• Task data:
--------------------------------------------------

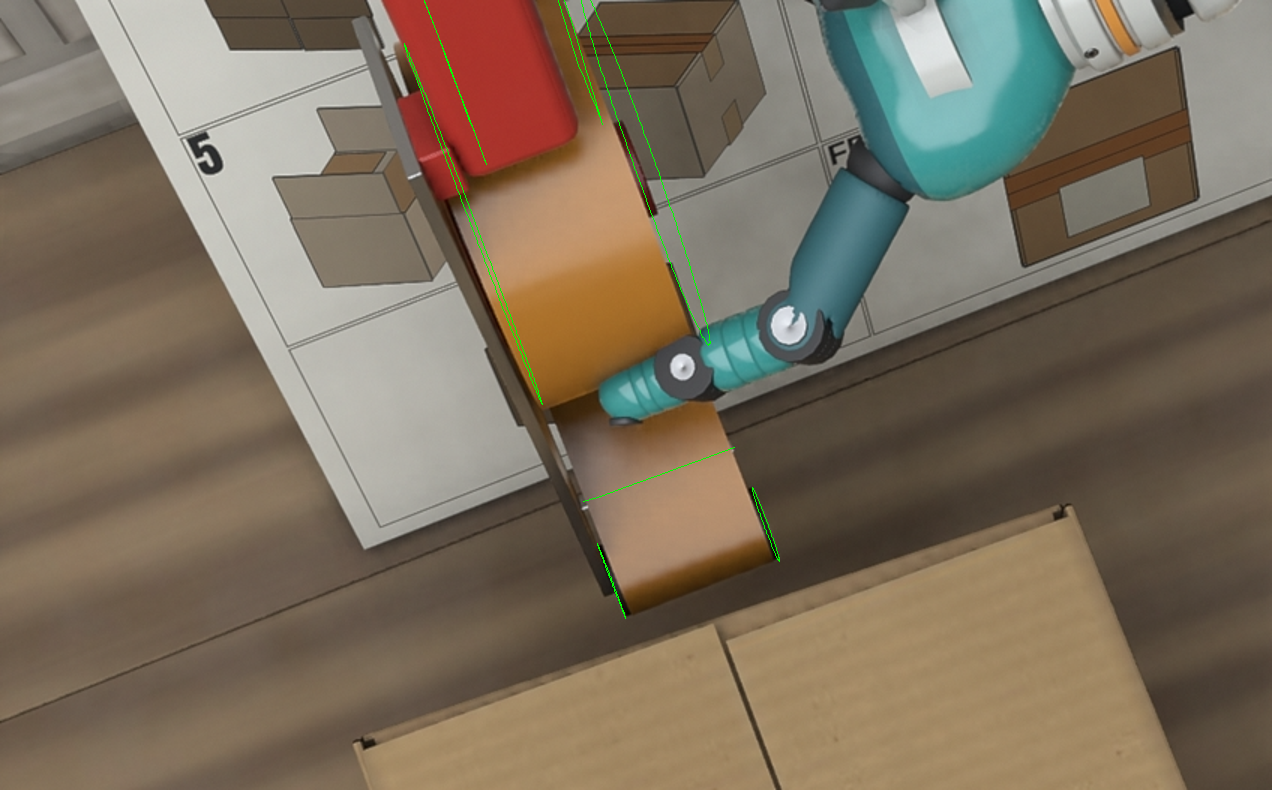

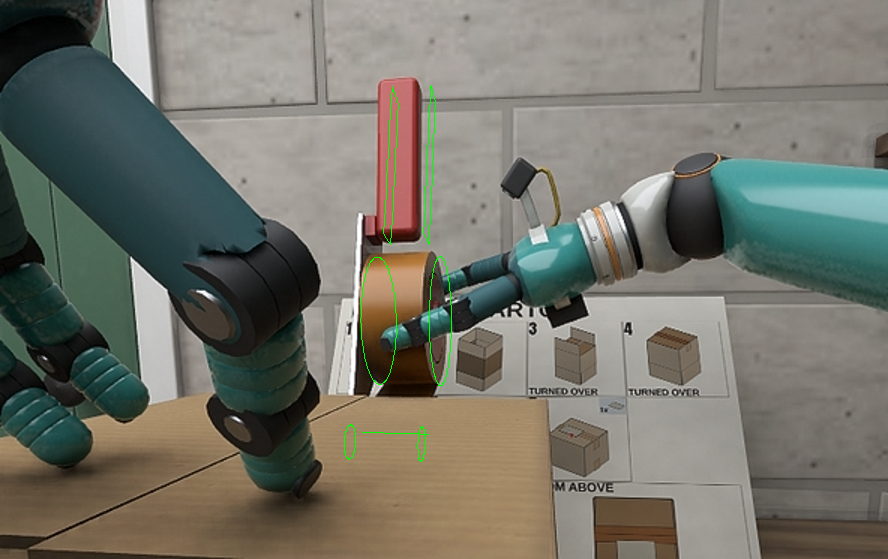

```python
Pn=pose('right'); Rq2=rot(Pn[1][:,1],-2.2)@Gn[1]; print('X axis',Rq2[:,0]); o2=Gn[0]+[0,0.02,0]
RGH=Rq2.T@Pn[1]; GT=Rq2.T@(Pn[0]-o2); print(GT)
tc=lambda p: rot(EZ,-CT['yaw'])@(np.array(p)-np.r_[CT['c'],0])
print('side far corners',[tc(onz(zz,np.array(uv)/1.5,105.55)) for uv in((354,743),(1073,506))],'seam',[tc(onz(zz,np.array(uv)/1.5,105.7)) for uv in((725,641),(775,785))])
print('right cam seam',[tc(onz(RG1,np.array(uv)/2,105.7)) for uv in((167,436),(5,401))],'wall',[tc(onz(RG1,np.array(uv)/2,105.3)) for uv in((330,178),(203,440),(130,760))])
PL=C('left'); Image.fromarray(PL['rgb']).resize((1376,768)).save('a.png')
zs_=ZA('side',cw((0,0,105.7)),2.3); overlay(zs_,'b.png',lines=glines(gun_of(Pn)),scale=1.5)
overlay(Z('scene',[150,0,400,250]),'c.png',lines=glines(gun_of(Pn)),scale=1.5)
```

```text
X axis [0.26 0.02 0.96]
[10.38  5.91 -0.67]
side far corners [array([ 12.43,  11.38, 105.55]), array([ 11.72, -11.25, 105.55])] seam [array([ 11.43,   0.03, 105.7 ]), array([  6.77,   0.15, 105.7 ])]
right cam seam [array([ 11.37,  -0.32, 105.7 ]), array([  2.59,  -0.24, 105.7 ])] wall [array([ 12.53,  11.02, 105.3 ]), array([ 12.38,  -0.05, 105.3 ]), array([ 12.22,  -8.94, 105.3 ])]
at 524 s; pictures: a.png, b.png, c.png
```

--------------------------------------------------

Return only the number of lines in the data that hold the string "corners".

2